I dropped all those padding and margin attempts, so that I was back to the ‘normal’ overlapping I started with. I saw those divs that were too big for the place they were supposed to have in the table, so just as joke I thought : hey lets remove some of its width, that will punish them for being too big all the time… so I added ’ width:-30; ’ to the css of the div… I uploaded it … and suddenly everything looks perfectly right, in every browser I had.

A small negative number in width for a div prevents it from moving outside the table it is in, and makes sure every setting of padding or margin can be used like you want it

Did I ran into an unknown css hack ? Or is this common knowledge ? Atleast its new to me and I thought it might be interesting to share this experience. I did not found anything related to this when searching info about it.

Setting a negative width of a few pixels does sound very wrong though. I’m probably correcting an earlier mistake by adding a new one. And maybe there are more factors involved then just this negative width to make it work like this. The actual number that is used does not seem to matter much, as long as its more then the amount of pixels that the div was overlapping.
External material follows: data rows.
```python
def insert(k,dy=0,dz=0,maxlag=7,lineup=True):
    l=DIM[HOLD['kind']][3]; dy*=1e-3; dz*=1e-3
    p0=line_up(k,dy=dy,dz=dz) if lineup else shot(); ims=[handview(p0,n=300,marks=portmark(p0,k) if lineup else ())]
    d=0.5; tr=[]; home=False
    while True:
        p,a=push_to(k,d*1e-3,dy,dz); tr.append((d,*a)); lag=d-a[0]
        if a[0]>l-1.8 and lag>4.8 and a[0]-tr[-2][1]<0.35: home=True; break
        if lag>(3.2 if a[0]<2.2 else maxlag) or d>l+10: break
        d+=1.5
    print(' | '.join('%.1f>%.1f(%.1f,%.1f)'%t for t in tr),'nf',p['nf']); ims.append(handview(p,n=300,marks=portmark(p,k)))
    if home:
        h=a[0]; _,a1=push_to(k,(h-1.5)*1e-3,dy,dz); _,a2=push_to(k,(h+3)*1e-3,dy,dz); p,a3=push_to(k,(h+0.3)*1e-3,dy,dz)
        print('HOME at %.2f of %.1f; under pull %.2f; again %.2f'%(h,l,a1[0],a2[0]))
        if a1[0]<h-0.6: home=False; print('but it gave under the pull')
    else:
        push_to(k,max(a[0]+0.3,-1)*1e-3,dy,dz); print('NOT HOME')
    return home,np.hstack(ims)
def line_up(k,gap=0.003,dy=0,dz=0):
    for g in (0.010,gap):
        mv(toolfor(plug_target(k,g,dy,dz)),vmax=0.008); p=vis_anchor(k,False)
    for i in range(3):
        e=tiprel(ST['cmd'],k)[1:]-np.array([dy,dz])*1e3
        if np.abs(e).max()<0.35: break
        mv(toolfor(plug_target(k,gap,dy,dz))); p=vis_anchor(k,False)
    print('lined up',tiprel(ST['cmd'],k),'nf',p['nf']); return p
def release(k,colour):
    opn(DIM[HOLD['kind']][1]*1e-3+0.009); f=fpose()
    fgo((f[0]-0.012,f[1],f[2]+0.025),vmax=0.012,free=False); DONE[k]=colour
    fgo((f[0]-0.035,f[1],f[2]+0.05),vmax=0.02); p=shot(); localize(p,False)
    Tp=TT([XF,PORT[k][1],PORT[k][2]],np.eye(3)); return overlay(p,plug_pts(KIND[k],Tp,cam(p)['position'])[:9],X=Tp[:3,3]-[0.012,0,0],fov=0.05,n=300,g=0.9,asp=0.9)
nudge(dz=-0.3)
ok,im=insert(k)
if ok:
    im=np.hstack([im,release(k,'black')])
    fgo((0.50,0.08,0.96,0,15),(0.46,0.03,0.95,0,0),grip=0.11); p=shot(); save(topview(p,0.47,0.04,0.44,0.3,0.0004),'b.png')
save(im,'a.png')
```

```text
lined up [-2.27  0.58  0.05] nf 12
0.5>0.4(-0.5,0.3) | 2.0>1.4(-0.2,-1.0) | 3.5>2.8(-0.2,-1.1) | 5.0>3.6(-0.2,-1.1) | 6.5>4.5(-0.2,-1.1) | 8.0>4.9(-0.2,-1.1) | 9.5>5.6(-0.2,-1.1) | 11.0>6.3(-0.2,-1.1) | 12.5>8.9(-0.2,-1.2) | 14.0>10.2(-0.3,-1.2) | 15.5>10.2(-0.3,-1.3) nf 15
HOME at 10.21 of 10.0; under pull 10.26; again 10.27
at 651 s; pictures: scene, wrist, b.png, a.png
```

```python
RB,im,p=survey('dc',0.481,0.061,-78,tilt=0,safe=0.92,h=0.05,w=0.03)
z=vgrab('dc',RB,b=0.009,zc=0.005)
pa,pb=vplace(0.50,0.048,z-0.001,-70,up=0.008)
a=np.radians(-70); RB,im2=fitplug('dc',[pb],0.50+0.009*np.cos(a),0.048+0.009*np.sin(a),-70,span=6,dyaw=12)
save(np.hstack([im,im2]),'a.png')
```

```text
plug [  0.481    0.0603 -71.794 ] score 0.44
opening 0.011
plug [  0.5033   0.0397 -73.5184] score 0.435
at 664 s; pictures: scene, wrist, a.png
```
But still, it now looks exactly like I want it in every browser I used, so what can be wrong about it ?

According to the CSS 2.1 specifications, negative values for width are illegal, so you may be on thin ice with this.

Hi,

Can you show us an example of this in action as i have my doubts that a negative width will have any effect at all.


#outer{
[b] width:800px;
[/b] padding:100px;
 background:red;
 position:absolute;
[b] width:-100px;
[/b]}

Both ie and firefox ignore the negative width completely and apply the previous 800px width.